A ancestralidade é um elemento central na história e na vida da comunidade indígena Kankuama, pois é a partir do conhecimento dos ancestrais que o povo compreende as diversas realidades com que se depara e consegue ressignificar o pensamento a partir de suas experiências. Victor fala da atual emergência sanitária, como um acontecimento que também faz parte da vida da comunidade Kankuama e da compreensão que isso lhe proporcionou:

Esses ciclos se repetem sempre, a própria terra se cura, se limpa, o meio ambiente, o próprio meio ambiente se purifica [...] De vez em quando esses fenômenos vêm, a gente percebe como um conselho (Victor).

O vírus representa também um ciclo, ao qual a comunidade Kankuama deu um significado próprio e que tem uma missão na sua história; não representa apenas uma ameaça, mas em meio à dificuldade e às percepções negativas que enfrenta, eles encontram oportunidades para a Mãe Terra se curar, bem como se fortalecer como uma comunidade. Dessa forma, Victor cria uma metáfora para o vírus, exemplificando com situações cotidianas de seu interesse, a maneira como a própria essência do bicho se espalha como uma semente que dá origem à vida e por sua vez é aquela que se encarrega da própria natureza, para fazer a limpeza física, mental e espiritual de que você precisa:

Assim como muita coisa entra pelos olhos, aquela menina gordinha, aquele carro lindo entra pelos olhos, aquela comida que cheira gostosa entra pelo nariz [...] esse homem também entra pelo nariz, pela boca, também pelo que ele fala, ele está ouvindo o que eu falo aqui na serra [...] não ficar chamando tanto ele e até distrair, até na semente de batizado, quanto mais o Mamo fala, mais ele vem, mas ele está cumprindo a ordem que lhe é comandada. Esse pirralho tem uma história de origem, a vida nasceu assim, nasceu toda aquela semente da qual se fala negativo e positivo (Victor).

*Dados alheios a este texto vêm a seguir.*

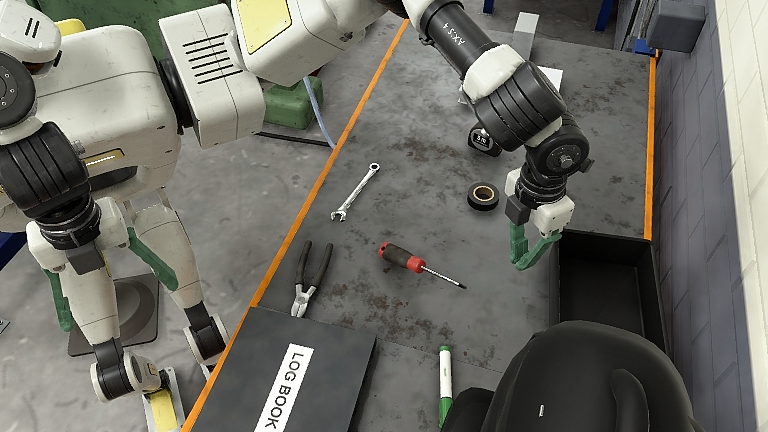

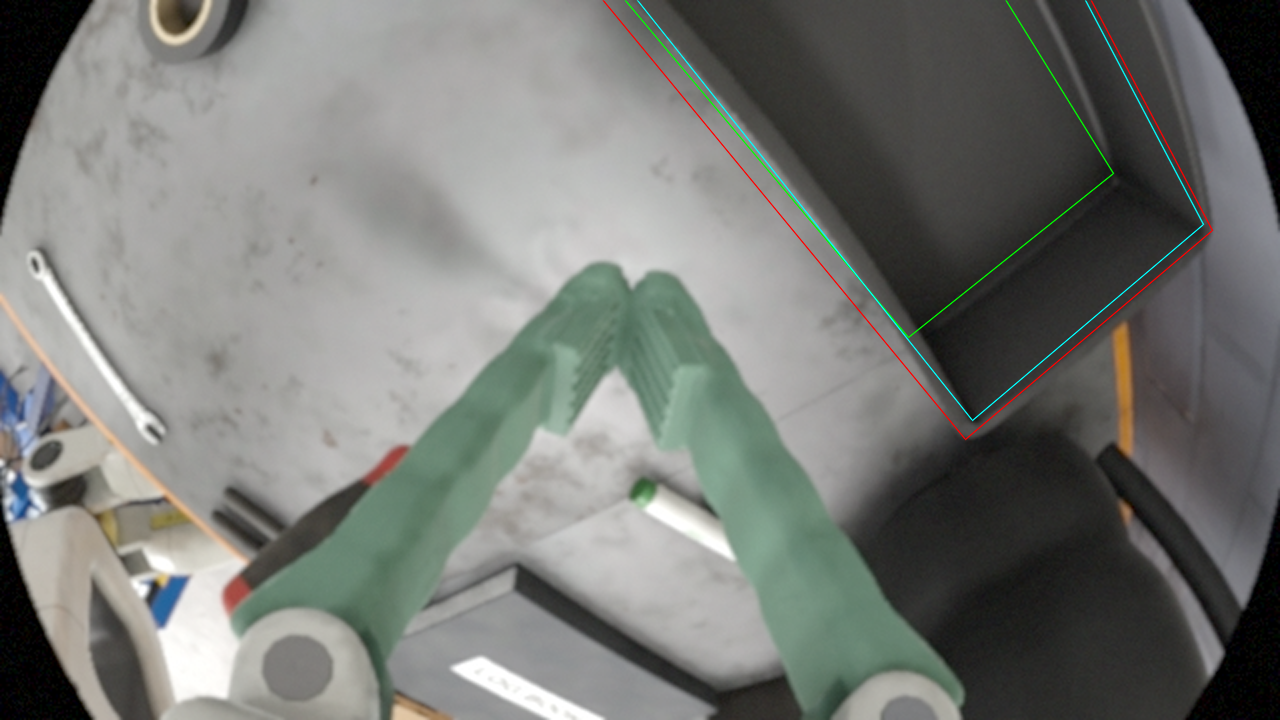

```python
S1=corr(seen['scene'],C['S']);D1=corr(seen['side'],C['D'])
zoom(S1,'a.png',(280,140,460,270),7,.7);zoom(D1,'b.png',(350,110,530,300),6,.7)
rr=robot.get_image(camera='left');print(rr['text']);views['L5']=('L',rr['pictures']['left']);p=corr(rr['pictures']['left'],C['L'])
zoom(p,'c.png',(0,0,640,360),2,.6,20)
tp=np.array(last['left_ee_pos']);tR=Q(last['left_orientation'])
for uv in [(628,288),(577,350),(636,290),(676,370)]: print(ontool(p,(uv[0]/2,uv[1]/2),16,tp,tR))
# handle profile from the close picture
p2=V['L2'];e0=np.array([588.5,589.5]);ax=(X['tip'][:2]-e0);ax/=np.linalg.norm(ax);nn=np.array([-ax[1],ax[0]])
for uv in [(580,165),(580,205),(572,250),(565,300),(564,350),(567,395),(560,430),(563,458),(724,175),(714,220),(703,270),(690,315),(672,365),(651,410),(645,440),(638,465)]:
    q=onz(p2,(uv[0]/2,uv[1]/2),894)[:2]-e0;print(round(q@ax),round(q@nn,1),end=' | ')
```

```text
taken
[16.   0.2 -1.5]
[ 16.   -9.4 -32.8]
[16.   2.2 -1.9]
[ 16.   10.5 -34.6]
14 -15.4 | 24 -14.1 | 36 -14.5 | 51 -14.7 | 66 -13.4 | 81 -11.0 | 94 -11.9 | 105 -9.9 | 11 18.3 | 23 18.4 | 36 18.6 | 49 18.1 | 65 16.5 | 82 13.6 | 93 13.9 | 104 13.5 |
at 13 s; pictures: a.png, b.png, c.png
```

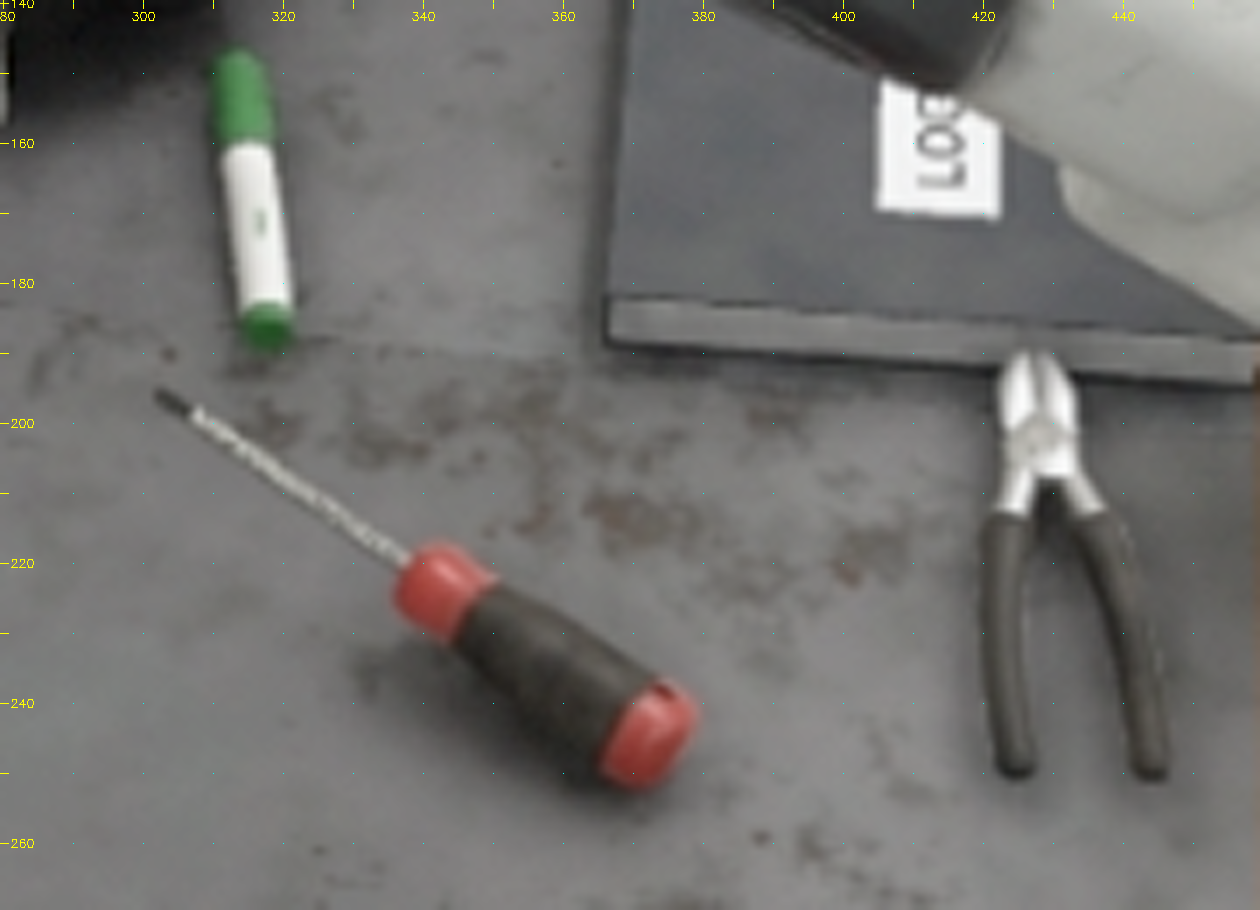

Aquela, aquele garotinho, que governa, a natureza já estava sufocada, doente! Quem adoece ?! Nós! Então ela, ela estava prestes a desmaiar e disse para si mesma: bom, aqui vamos fazer uma coisa Nós vamos limpar, então claro que não se para bolas, quem pensa que é governo não vai parar a bola, então mandam isso [...] (Victor referindo-se ao vírus como governo).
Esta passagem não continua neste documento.